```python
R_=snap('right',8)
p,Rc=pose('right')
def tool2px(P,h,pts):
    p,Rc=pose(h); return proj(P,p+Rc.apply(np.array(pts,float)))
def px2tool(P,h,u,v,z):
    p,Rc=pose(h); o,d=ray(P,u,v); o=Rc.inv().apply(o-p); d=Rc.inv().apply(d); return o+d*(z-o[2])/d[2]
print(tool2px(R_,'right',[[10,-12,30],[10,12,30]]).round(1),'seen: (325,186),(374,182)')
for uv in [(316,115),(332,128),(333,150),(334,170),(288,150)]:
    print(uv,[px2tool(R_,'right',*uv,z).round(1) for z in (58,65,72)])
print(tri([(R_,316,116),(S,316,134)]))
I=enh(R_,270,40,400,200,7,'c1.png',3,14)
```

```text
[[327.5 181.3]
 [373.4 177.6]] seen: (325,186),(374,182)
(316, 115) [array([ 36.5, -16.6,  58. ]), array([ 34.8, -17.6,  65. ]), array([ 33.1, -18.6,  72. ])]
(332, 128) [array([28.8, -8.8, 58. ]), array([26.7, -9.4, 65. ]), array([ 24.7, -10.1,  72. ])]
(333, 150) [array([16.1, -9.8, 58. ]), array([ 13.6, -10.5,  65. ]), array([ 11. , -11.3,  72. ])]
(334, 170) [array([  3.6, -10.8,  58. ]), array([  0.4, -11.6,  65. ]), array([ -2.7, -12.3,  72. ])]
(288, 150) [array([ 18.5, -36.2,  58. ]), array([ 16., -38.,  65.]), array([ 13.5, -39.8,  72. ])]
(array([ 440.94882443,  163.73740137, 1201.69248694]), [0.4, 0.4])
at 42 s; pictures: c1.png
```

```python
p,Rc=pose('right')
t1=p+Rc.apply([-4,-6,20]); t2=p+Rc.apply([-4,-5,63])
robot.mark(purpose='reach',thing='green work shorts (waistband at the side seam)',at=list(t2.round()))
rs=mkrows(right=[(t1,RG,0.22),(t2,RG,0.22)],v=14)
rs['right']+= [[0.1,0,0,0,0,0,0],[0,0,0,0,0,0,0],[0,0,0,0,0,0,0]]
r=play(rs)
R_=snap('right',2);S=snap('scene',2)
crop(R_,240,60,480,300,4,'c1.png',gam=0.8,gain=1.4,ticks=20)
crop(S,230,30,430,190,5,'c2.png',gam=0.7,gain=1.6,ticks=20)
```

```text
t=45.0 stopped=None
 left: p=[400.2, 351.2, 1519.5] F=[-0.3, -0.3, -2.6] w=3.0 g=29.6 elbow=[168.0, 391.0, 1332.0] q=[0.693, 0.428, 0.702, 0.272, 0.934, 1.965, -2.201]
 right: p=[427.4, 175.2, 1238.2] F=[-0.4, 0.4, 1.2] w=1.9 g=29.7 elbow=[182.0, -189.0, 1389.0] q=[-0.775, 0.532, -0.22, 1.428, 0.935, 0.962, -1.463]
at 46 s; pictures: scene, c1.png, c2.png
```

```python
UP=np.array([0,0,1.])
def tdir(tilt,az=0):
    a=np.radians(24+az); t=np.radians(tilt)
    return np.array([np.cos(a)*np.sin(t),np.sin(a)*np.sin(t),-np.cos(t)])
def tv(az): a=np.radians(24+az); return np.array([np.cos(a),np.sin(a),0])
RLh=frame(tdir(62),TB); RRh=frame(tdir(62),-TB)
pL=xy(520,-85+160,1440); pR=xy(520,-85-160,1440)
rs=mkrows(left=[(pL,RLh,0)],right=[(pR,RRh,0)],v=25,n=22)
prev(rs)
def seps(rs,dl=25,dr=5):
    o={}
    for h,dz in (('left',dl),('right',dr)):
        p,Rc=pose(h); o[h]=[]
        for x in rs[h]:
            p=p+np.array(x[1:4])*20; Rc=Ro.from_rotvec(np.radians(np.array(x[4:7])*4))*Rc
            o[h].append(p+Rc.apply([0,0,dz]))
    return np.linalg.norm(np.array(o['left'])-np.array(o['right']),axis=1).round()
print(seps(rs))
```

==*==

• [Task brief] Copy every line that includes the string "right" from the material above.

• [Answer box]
R_=snap('right',8)
p,Rc=pose('right')
print(tool2px(R_,'right',[[10,-12,30],[10,12,30]]).round(1),'seen: (325,186),(374,182)')
    print(uv,[px2tool(R_,'right',*uv,z).round(1) for z in (58,65,72)])
p,Rc=pose('right')
rs=mkrows(right=[(t1,RG,0.22),(t2,RG,0.22)],v=14)
rs['right']+= [[0.1,0,0,0,0,0,0],[0,0,0,0,0,0,0],[0,0,0,0,0,0,0]]
R_=snap('right',2);S=snap('scene',2)
 right: p=[427.4, 175.2, 1238.2] F=[-0.4, 0.4, 1.2] w=1.9 g=29.7 elbow=[182.0, -189.0, 1389.0] q=[-0.775, 0.532, -0.22, 1.428, 0.935, 0.962, -1.463]
rs=mkrows(left=[(pL,RLh,0)],right=[(pR,RRh,0)],v=25,n=22)
    for h,dz in (('left',dl),('right',dr)):
    return np.linalg.norm(np.array(o['left'])-np.array(o['right']),axis=1).round()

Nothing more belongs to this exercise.